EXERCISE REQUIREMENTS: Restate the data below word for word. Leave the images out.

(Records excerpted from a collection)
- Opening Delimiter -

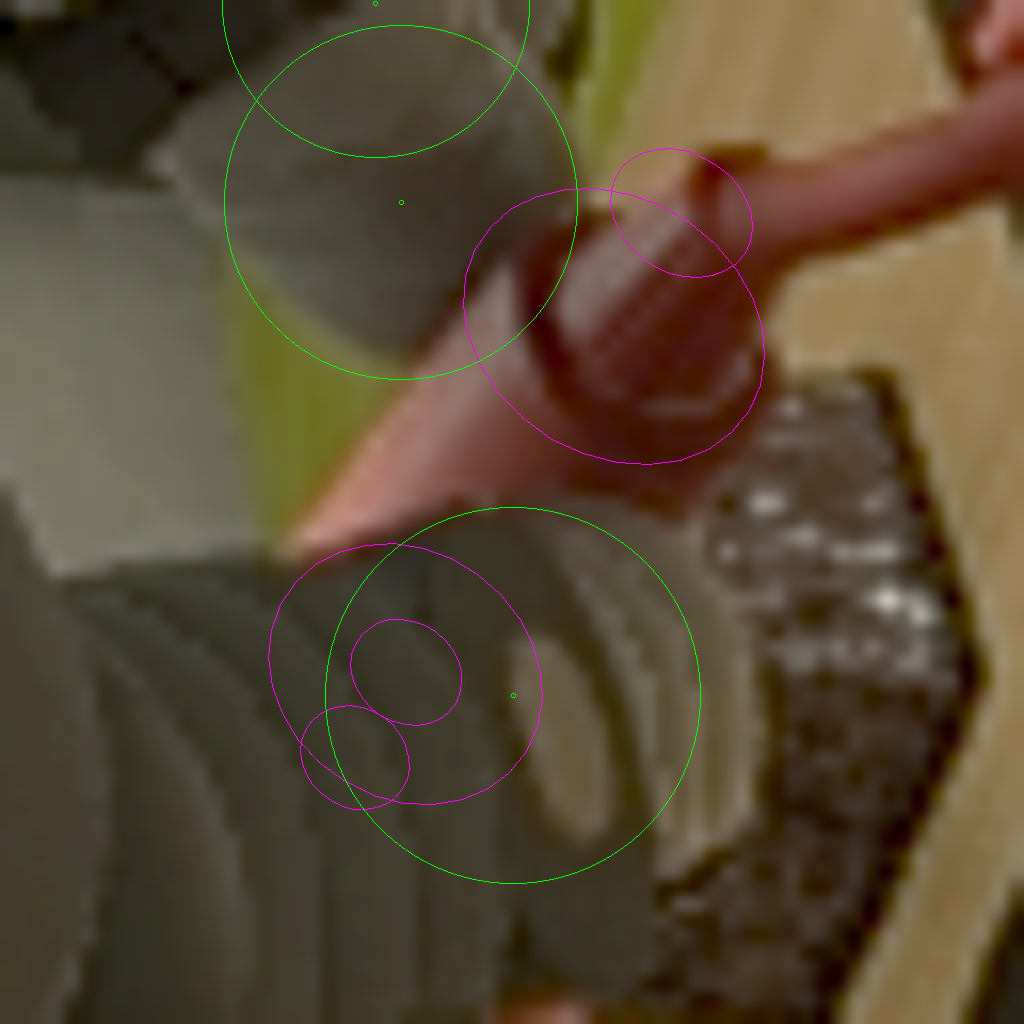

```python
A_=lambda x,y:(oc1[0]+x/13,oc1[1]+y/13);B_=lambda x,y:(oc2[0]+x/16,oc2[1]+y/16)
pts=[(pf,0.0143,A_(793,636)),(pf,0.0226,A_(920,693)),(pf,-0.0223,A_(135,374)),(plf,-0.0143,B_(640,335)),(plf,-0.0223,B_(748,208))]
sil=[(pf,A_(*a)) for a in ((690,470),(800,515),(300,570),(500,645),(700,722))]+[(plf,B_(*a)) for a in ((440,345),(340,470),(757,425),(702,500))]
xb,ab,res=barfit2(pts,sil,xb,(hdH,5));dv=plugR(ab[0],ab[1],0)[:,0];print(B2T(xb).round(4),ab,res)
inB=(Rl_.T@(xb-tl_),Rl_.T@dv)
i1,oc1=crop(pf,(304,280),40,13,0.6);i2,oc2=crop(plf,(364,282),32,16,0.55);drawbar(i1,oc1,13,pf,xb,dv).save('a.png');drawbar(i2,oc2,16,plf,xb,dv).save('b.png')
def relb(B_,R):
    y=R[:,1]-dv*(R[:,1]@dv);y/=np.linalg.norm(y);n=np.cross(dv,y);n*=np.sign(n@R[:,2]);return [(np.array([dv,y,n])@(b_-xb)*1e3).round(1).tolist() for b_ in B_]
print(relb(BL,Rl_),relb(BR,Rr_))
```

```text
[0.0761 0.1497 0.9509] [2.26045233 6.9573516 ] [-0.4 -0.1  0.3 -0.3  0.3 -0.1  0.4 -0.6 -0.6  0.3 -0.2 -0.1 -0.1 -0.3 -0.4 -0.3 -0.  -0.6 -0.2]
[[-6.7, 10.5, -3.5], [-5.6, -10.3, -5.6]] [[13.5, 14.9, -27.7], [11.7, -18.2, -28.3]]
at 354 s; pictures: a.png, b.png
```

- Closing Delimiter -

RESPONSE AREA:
```python
A_=lambda x,y:(oc1[0]+x/13,oc1[1]+y/13);B_=lambda x,y:(oc2[0]+x/16,oc2[1]+y/16)
pts=[(pf,0.0143,A_(793,636)),(pf,0.0226,A_(920,693)),(pf,-0.0223,A_(135,374)),(plf,-0.0143,B_(640,335)),(plf,-0.0223,B_(748,208))]
sil=[(pf,A_(*a)) for a in ((690,470),(800,515),(300,570),(500,645),(700,722))]+[(plf,B_(*a)) for a in ((440,345),(340,470),(757,425),(702,500))]
xb,ab,res=barfit2(pts,sil,xb,(hdH,5));dv=plugR(ab[0],ab[1],0)[:,0];print(B2T(xb).round(4),ab,res)
inB=(Rl_.T@(xb-tl_),Rl_.T@dv)
i1,oc1=crop(pf,(304,280),40,13,0.6);i2,oc2=crop(plf,(364,282),32,16,0.55);drawbar(i1,oc1,13,pf,xb,dv).save('a.png');drawbar(i2,oc2,16,plf,xb,dv).save('b.png')
def relb(B_,R):
    y=R[:,1]-dv*(R[:,1]@dv);y/=np.linalg.norm(y);n=np.cross(dv,y);n*=np.sign(n@R[:,2]);return [(np.array([dv,y,n])@(b_-xb)*1e3).round(1).tolist() for b_ in B_]
print(relb(BL,Rl_),relb(BR,Rr_))
```

```text
[0.0761 0.1497 0.9509] [2.26045233 6.9573516 ] [-0.4 -0.1  0.3 -0.3  0.3 -0.1  0.4 -0.6 -0.6  0.3 -0.2 -0.1 -0.1 -0.3 -0.4 -0.3 -0.  -0.6 -0.2]
[[-6.7, 10.5, -3.5], [-5.6, -10.3, -5.6]] [[13.5, 14.9, -27.7], [11.7, -18.2, -28.3]]
at 354 s; pictures: a.png, b.png
```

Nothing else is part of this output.